Figure 9: (a) shows the bias in centimetres between the dynamic heights estimated from the independent T/S profiles and the ADT calculated from the CNES-CLS2 MDT. And (b) shows the reduction/increase in variance of the differences between independent dynamic heights and ADT (from CNES-CLS18 and CNES-CLS22) in percent. In blue (in red), the variance of differences is reduced (increased) using CNES-CLS22 compared with CNES-CLS18. All these statistics are calculated in 5°X5° boxes, and only boxes with at least 20 data are kept.

4.2.3 Quantitative validation with independent drifters

The CNES-CLS18 and CNES-CLS22 solutions are compared with independent velocity data. 10% of the AOML drifters dataset are randomly selected and kept for validation (independent data). These drifters are not evenly distributed across the oceans. There are few drifters close to Antarctica (south of about 50°S), at the equator and in Artic. In addition, the Atlantic is slightly better sampled than the other basins, and in particular than the North Indian.

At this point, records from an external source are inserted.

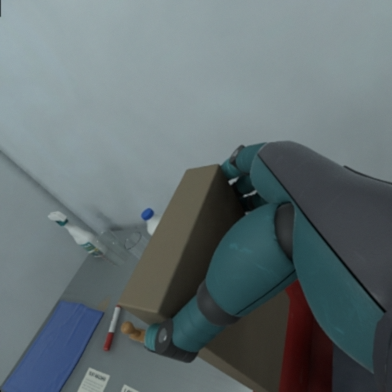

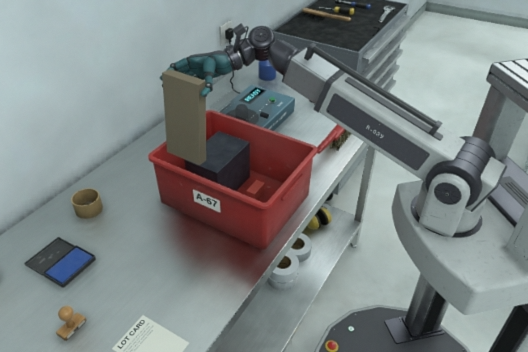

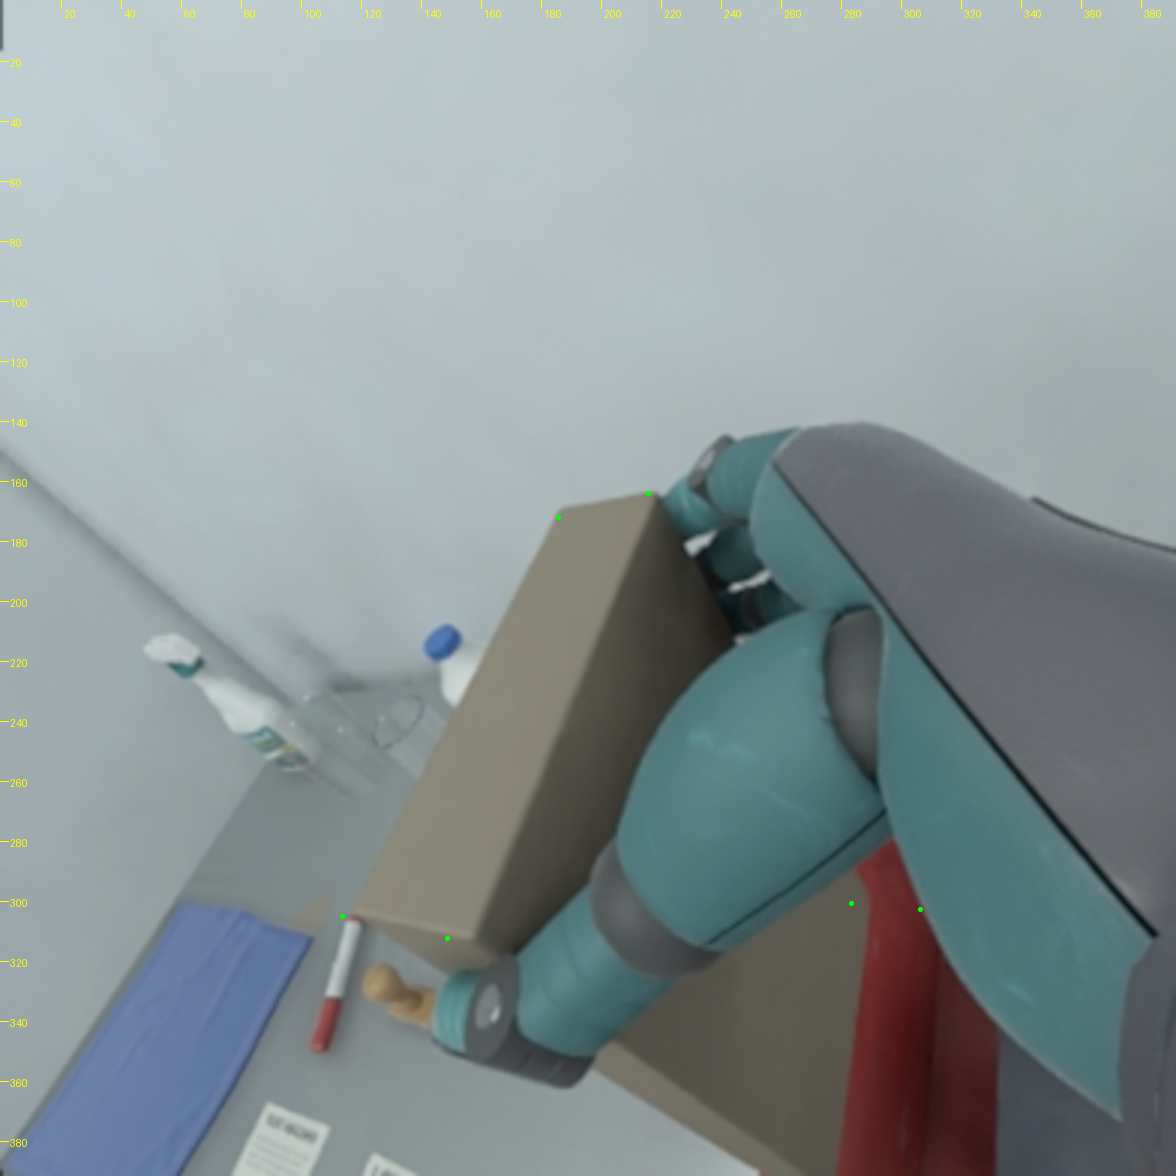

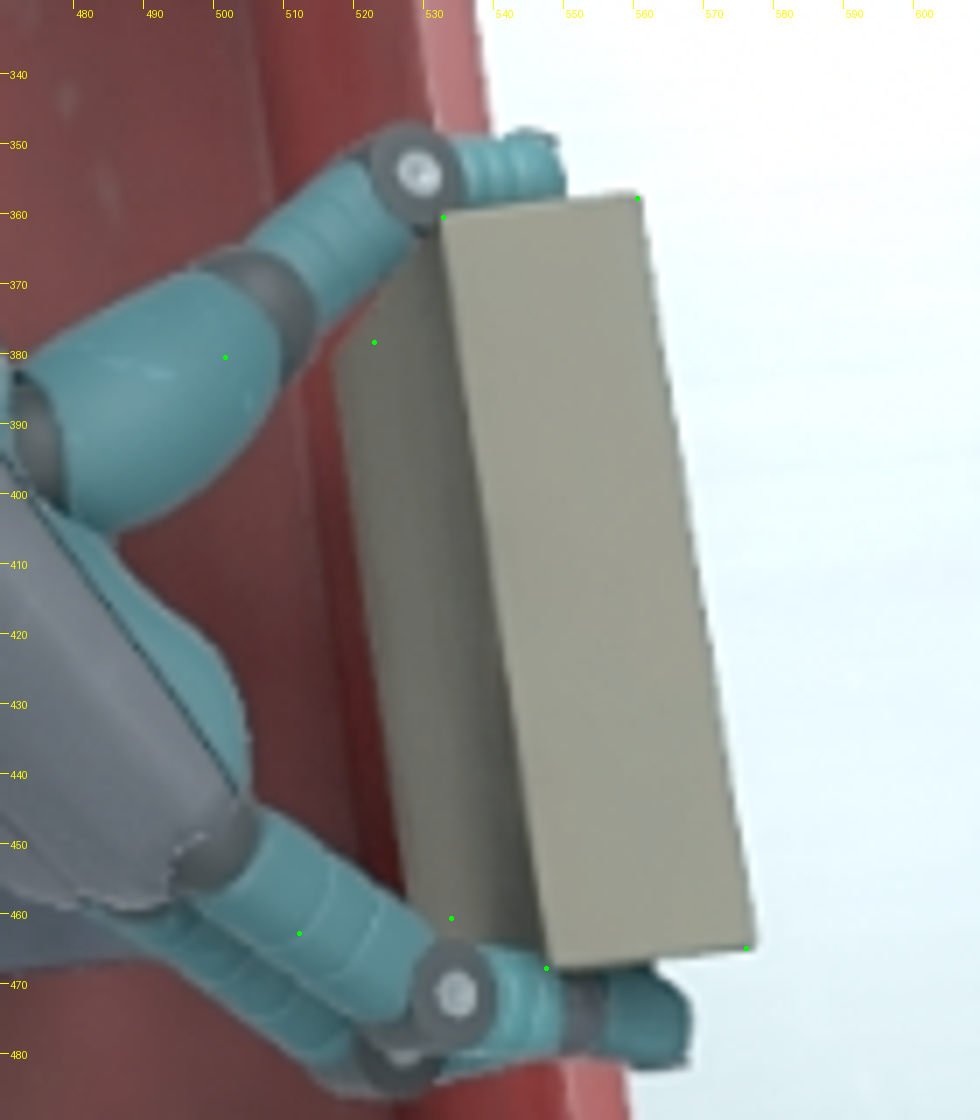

To compare to the MDTs, we remove the wind-driven current (Ekman current and wind slippage for undrogued drifters) from total drifters current and then data are filtered at inertia frequency (if inertia frequency is between 1 and 5 days, otherwise take a minimum of 1 day and a maximum of 5 days) to remove the tide and inertial waves. The objective is to keep only the geostrophic signal. As the geostrophy hypothesis is no longer valid at the equator, we exclude drifters between 5°S and 5°N at the equator.
Absolute dynamic topography values were calculated by adding the CMEMS gridded SLA to the new CNES-CLS22 MDT. Associated geostrophic current were then derived and interpolated along the drifter trajectories. Bias and Root Mean Square differences (RMSD) between the obtained geostrophic velocities with CNES-CLS22 and CNES-CLS18 and the drifter derived geostrophic velocities were calculated spatially by 5°X5° boxes. All these statistics are calculated with at least two different drifters and with at least 100 measurement points.
Comparisons of bias (a) in current modulus (in m/s) and (b) in direction (in degrees) are shown on Figure 10. In blue (in red), there is a decrease (increase) in bias for geostrophic currents derived from the ADT estimated with the CNES-CLS22 MDT. Globally, there is a decrease in bias in current modulus (Figure 10 a) using the new solution, with a greater decrease in bias in areas of strong currents: Gulf Stream, Kuroshio, Agulhas Current and Antarctic Circumpolar Current. The areas of degradation are South Greenland and South Kerguelen. For the directional bias (Figure 10 b), the contribution of the new solution is more mixed, as the direction of geostrophic currents derived from the ADT using the CNES-CLS18 is better in the South between the Kerguelens and southern Australia. These remain areas with fewer validation drifters.